Advance parole is an administrative practice derived from the general parole authority in INA § 212(d)(5), giving an individual who is in the United States advance authorization to enter the United States after temporary travel abroad.  U.S. Citizenship and Immigration Services (USCIS) has the authority to grant advance parole and issue a Form I-512L, an advance parole authorization document.  Form I-512L allows a Customs and Border Protection (CBP) or other immigration inspector at a U.S. port-of-entry to parole an individual into the United States.  Advance parole does not guarantee subsequent parole into the United States.  The inspecting immigration official may, in his or her discretion, deny parole at the port-of-entry.

In a series of AAO decisions citing Matter of Arrabally and Yerrabelly thereafter, applicants who entered without inspection and subsequently obtained Temporary Protected Status (TPS), were allowed to use advance parole obtained pursuant to section 212(d)(5)(A) to temporarily leave the U.S., re-enter the U.S., and pursue pending applications for adjustment of status.  They were deemed to have NOT made a “departure” from the United States for purposes of section 212(a)(9)(B)(i)(II) of the Act.

In other words, the 3 and 10 year unlawful presence bars were not triggered.  Accordingly, the applicants were not deemed inadmissible under section 212(a)(9)(B)(i)(I) and 212(a)(9)(B)(i)(II) of the Act.  Additionally, they were deemed to have been paroled into the United States, and now eligible for adjustment of status under INA Section 245(a).

In these cases, the applicants were allowed to proceed with their adjustment of status applications in the United States based upon their  marriage to a U.S. citizen spouse.  Just as importantly, the I-601 extreme hardship waiver  was deemed unnecessary since the 3 and 10 year unlawful presence bars were not triggered.

It should be noted that this “beneficial interpretation” using Matter of Arrabally and Yerrabelly would extend to any immediate relative of a U.S. citizen applying for adjustment of status (i.e. the spouse, child under 21, or parent of a U.S. citizen son or daughter over 21 years old).

In summary, this has been welcome news for those granted TPS since Matter of Arrabally and Yerrabelly was decided.  Those who entered the U.S. without inspection and overstayed for 6 months or longer, subsequently obtained Temporary Protected Status (TPS), and are married U.S. citizens, have been able to obtain advance parole, leave the United States, and re-enter the U.S. to proceed with their adjustment of status to permanent residence without need for the I-601 extreme hardship waiver.
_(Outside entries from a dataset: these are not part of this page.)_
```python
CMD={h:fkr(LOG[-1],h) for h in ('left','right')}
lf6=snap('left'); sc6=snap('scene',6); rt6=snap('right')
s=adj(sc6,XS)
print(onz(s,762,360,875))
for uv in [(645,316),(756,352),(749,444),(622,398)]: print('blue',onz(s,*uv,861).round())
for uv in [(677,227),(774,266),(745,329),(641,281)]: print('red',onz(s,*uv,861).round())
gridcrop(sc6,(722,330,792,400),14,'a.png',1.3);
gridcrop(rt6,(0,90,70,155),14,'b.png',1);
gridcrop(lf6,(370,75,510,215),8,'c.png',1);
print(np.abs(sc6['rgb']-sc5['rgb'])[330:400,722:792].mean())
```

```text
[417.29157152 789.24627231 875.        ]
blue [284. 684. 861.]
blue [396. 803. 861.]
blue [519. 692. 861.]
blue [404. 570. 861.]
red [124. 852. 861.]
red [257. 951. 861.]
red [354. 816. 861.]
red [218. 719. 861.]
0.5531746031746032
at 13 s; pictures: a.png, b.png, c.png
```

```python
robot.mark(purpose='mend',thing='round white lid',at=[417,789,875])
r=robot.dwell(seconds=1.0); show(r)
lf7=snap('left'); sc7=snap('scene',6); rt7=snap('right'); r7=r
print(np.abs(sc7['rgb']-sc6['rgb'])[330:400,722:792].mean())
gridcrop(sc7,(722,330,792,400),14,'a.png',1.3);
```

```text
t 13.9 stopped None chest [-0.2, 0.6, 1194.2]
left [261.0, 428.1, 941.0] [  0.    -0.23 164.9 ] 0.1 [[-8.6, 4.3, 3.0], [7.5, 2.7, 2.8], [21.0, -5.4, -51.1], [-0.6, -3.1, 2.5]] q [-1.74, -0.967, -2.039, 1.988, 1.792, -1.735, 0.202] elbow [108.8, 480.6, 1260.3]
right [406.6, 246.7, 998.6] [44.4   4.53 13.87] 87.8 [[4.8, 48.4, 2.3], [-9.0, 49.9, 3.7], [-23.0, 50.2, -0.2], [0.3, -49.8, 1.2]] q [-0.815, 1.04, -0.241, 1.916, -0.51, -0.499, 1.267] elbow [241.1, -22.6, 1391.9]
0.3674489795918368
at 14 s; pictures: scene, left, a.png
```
Other Inadmissibility Considerations

Prior to traveling abroad under advance parole, it is important to determine whether other grounds of inadmissibility may apply. Keep in mind that Matter of Arrabally and Yerrabelly discussed above benefits those who are only subject to the 3 or 10 year bar upon their departure from the United States.  As such, the inspecting immigration officer may deny  entry into the United States for those holding advance parole if the officer finds that any of the other inadmissibility grounds apply.

For example, an applicant who has already triggered the unlawful presence bars under INA Section 212(a)(9)(B) or the permanent bar under INA Section 212(a)(9)(C) (by previously leaving and re-entering without advance parole) may still be subject to these bars.

Future travel under advance parole will not cure previously incurred bars.  Immigration-related fraud or misrepresentation and false claims to U.S. citizenship can also bar admission.  Thus, prior to departing the United States, applicants with advance parole must consider all other inadmissibility grounds including criminal inadmissibility grounds identified at INA Section 212(a)(2).

Unexecuted deportation or removal order. If such an order exists, and if the applicant were to depart the United States on advance parole, he or she likely would be found to have executed the deportation/removal order and may not be able to re-enter the United States for a prescribed period of time.

To avoid this, an applicant with an unexecuted removal order can submit a motion to reopen removal proceedings with the Immigration Court or the BIA.  Once removal proceedings are reopened, the removal order no longer exists.  The applicant can then move to administratively close or terminate the reopened proceedings.  If either termination of proceedings or administrative closure is granted, the applicant can travel on advance  parole without risking the consequences of an executed removal order.  I typically contact the relevant ICE Office of the Chief Council (OCC) to request that the parties  jointly move to reopen and then administratively close or terminate the removal proceedings.

Filed Under: 601 Waiver News, Advance Parole, Blog, Entered Without Inspection, I-601 Waivers, Inadmissibility, Overstay, Parole, Temporary Protected Status, Unlawful Presence

Parole In Place and the I-601 Waiver or I-601A Provisional Waiver

November 15, 2013 By Michael Cho Immigration Lawyer Leave a Comment

Parole In Place and the I-601 Waiver or I-601A Provisional Waiver

The USCIS has release a policy memorandum concerning the parole of  spouses, children and parents of Active Duty Members of the U.S. Armed Forces, the Selected Reserve of the Ready Reserve, and Former Members of the U.S. Armed Forces or Selected Reserve of the Ready Reserve.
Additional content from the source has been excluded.